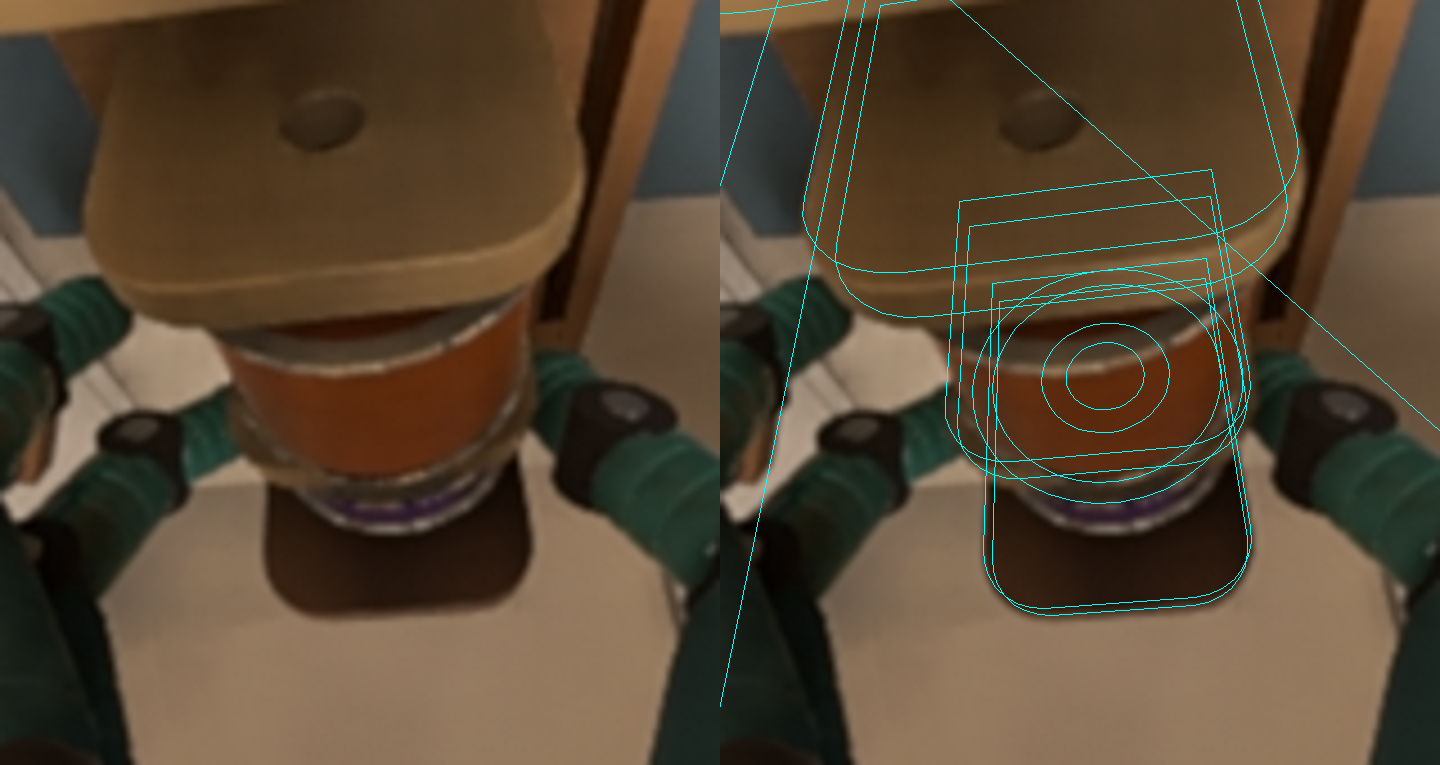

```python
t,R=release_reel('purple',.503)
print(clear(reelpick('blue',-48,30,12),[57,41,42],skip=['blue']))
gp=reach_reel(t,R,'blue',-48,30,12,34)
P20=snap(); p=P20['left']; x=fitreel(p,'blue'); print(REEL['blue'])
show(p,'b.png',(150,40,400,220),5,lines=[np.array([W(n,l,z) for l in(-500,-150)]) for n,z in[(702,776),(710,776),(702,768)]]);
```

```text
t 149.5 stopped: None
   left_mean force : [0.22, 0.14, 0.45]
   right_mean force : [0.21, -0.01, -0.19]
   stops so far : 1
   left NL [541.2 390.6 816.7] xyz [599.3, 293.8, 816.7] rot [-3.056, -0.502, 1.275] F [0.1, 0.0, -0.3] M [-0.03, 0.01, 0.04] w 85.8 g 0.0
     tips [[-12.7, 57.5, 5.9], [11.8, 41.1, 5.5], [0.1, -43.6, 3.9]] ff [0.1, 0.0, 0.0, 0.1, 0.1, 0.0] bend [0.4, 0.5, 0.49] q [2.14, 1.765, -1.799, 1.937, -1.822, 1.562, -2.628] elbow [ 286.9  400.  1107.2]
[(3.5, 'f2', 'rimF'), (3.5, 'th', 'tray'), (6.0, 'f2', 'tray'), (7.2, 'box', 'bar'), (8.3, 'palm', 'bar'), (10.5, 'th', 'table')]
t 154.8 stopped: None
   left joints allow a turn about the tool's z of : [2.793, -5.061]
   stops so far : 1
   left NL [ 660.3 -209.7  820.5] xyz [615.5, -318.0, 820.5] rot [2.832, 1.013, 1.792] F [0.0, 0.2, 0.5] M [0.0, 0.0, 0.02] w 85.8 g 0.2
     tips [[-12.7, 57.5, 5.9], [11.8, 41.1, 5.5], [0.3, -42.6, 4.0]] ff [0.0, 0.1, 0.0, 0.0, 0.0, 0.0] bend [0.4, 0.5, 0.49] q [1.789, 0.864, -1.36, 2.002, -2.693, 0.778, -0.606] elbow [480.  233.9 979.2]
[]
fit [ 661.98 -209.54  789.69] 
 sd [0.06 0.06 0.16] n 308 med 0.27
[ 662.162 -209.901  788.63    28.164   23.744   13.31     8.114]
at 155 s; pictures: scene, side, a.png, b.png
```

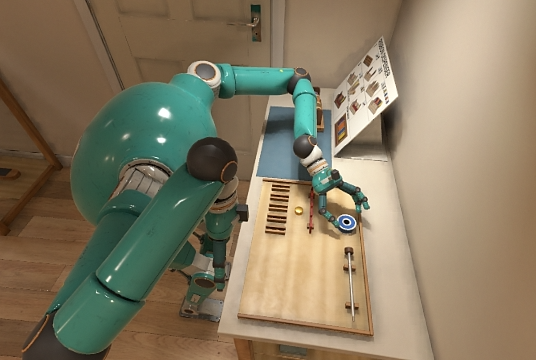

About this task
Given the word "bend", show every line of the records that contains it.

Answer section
     tips [[-12.7, 57.5, 5.9], [11.8, 41.1, 5.5], [0.1, -43.6, 3.9]] ff [0.1, 0.0, 0.0, 0.1, 0.1, 0.0] bend [0.4, 0.5, 0.49] q [2.14, 1.765, -1.799, 1.937, -1.822, 1.562, -2.628] elbow [ 286.9  400.  1107.2]
     tips [[-12.7, 57.5, 5.9], [11.8, 41.1, 5.5], [0.3, -42.6, 4.0]] ff [0.0, 0.1, 0.0, 0.0, 0.0, 0.0] bend [0.4, 0.5, 0.49] q [1.789, 0.864, -1.36, 2.002, -2.693, 0.778, -0.606] elbow [480.  233.9 979.2]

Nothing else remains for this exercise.